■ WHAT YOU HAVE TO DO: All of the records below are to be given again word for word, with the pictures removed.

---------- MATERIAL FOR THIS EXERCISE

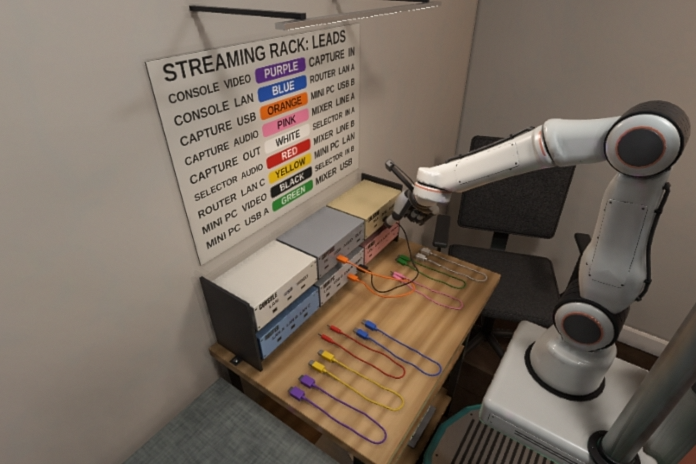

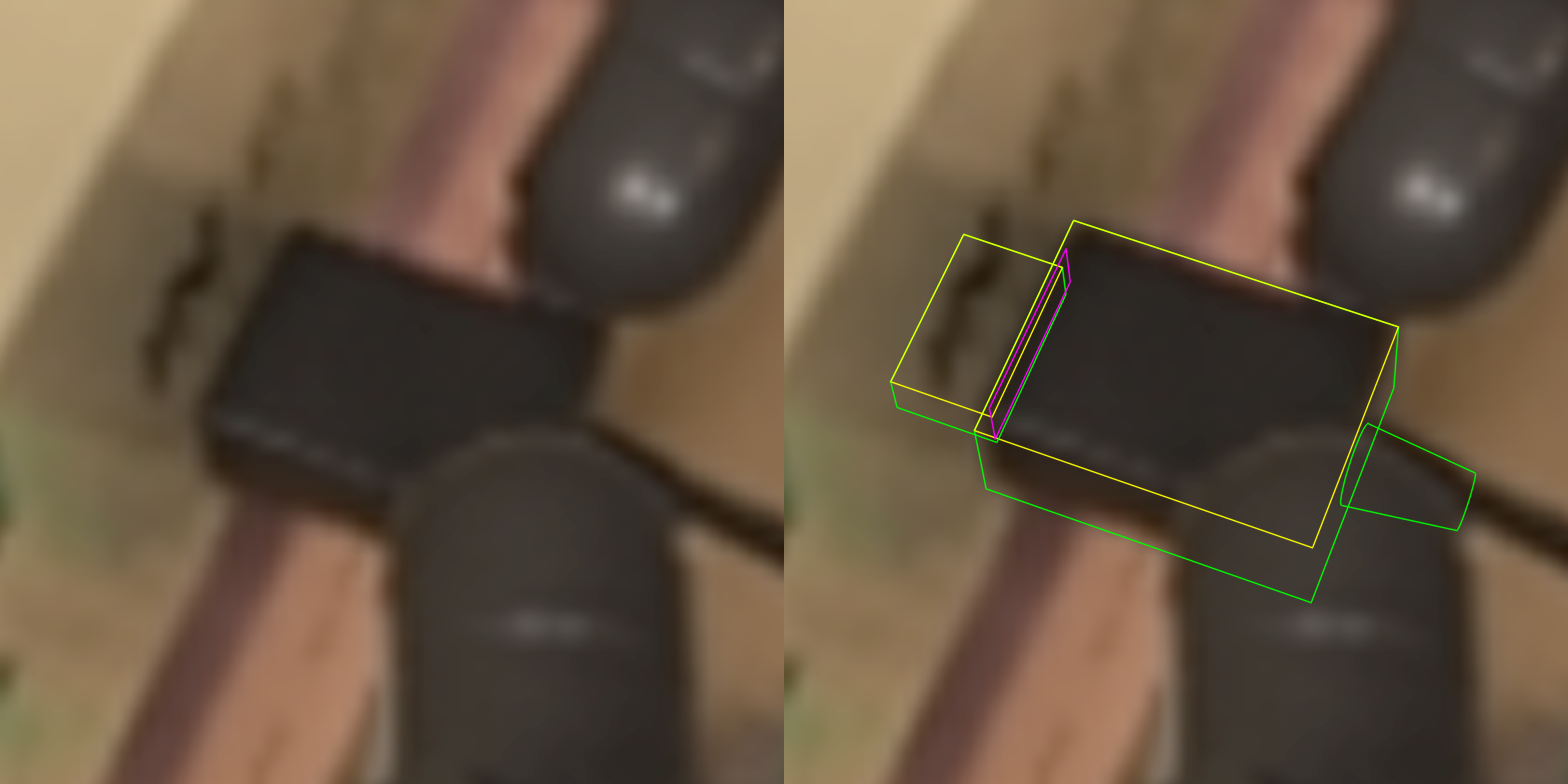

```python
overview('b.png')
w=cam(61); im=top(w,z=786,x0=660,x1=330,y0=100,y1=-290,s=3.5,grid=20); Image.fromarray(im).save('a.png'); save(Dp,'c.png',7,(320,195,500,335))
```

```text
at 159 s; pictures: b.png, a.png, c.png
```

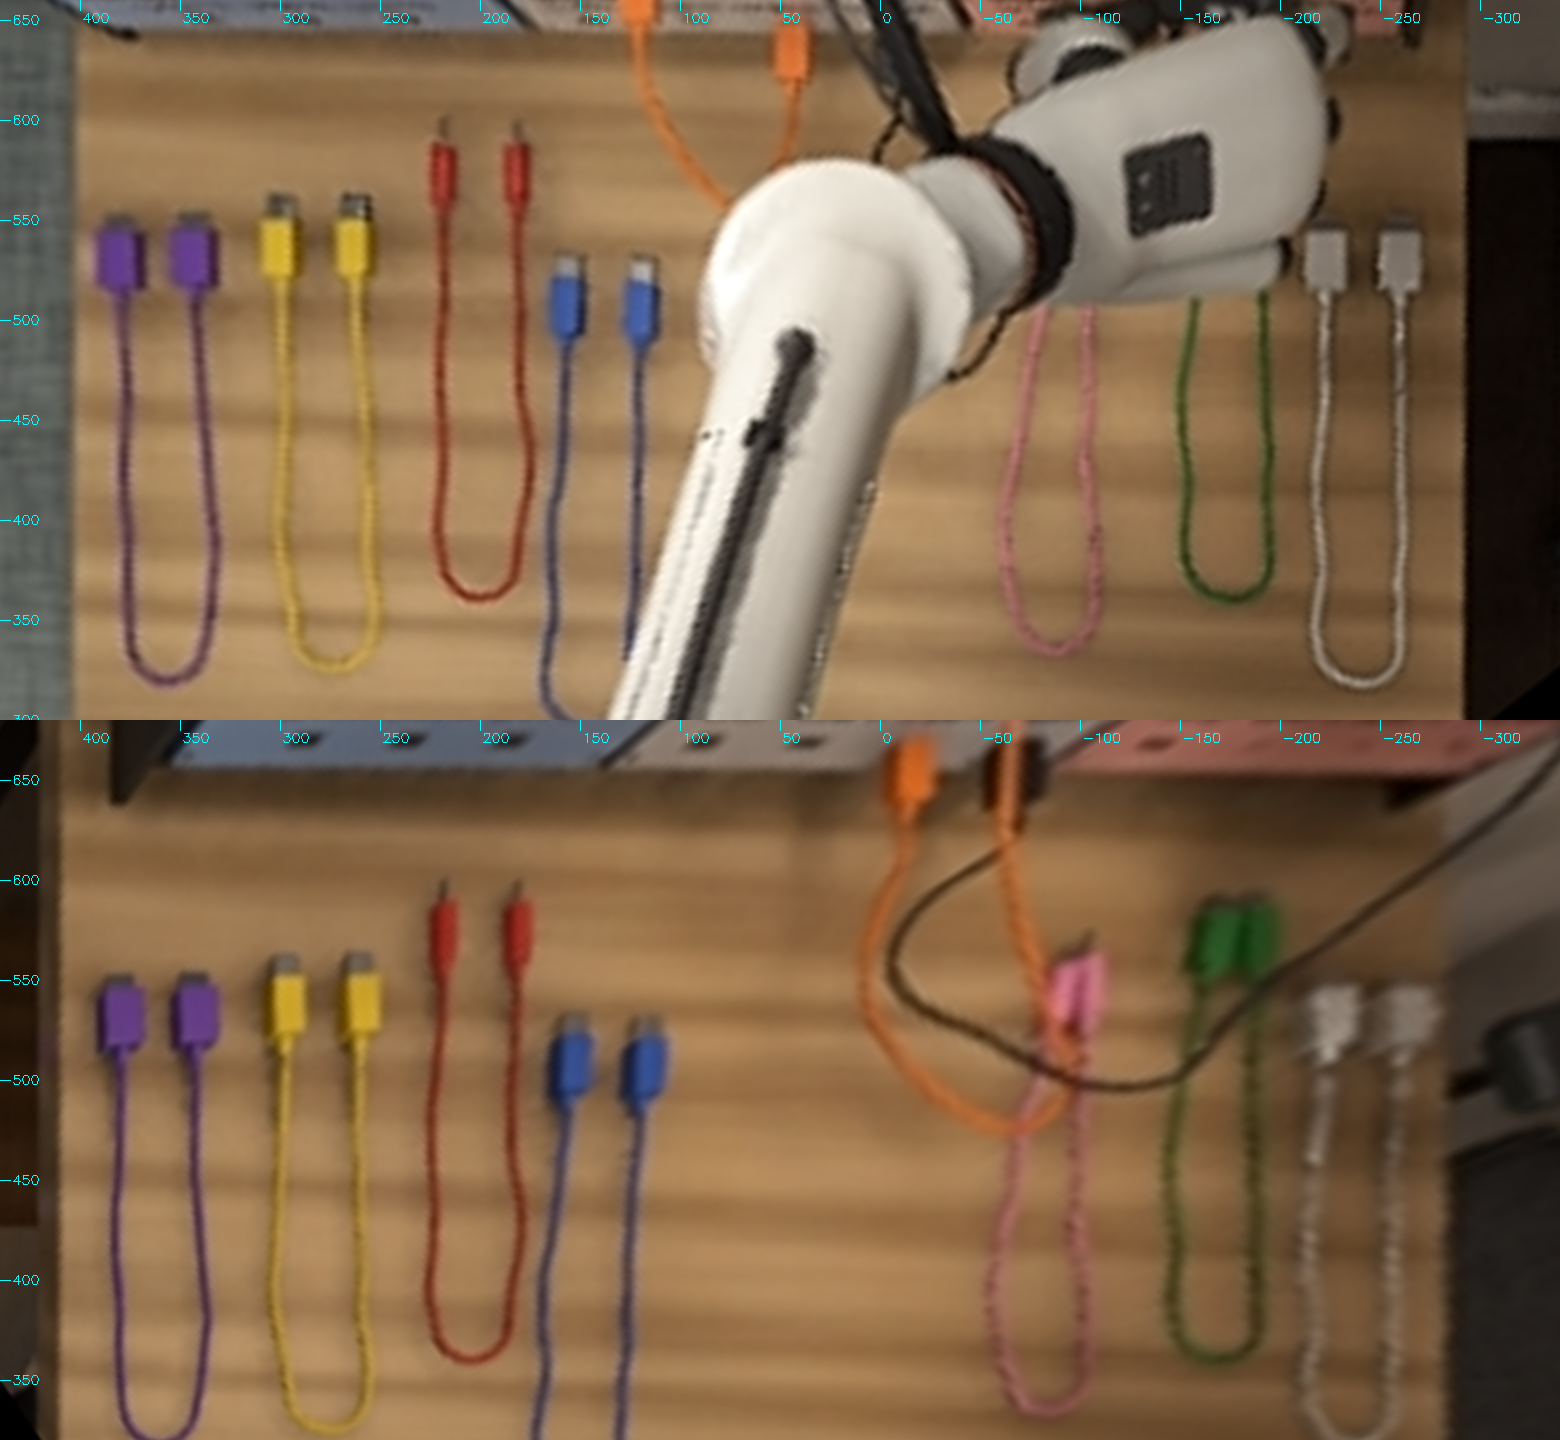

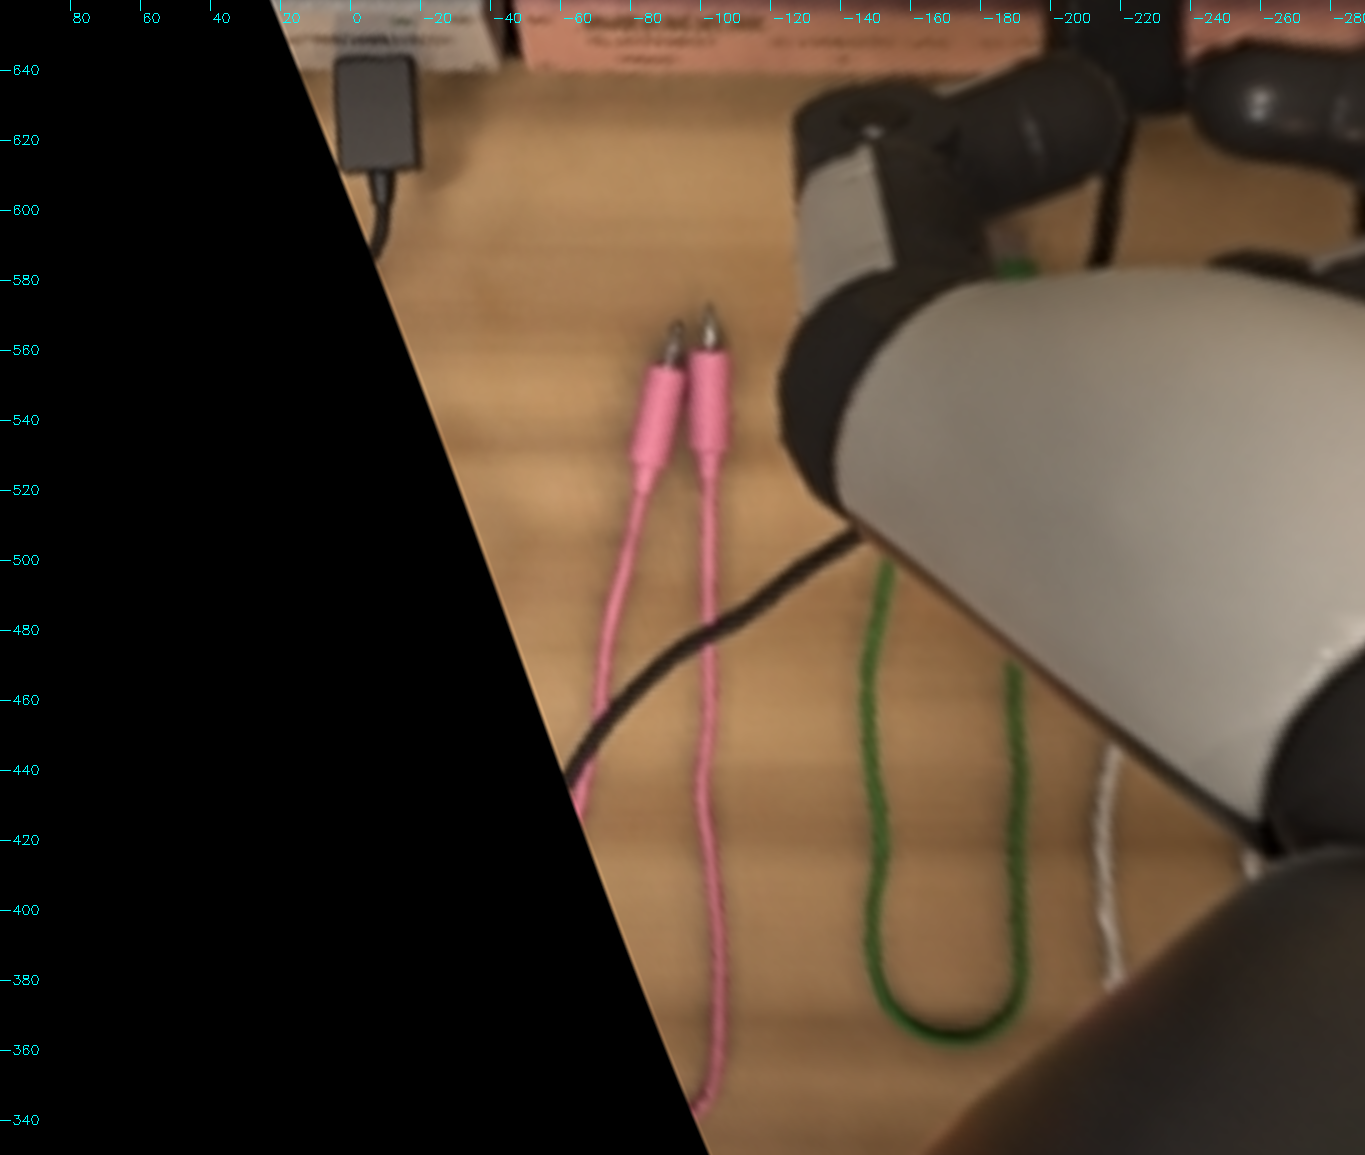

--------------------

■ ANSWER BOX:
```python
overview('b.png')
w=cam(61); im=top(w,z=786,x0=660,x1=330,y0=100,y1=-290,s=3.5,grid=20); Image.fromarray(im).save('a.png'); save(Dp,'c.png',7,(320,195,500,335))
```

```text
at 159 s; pictures: b.png, a.png, c.png
```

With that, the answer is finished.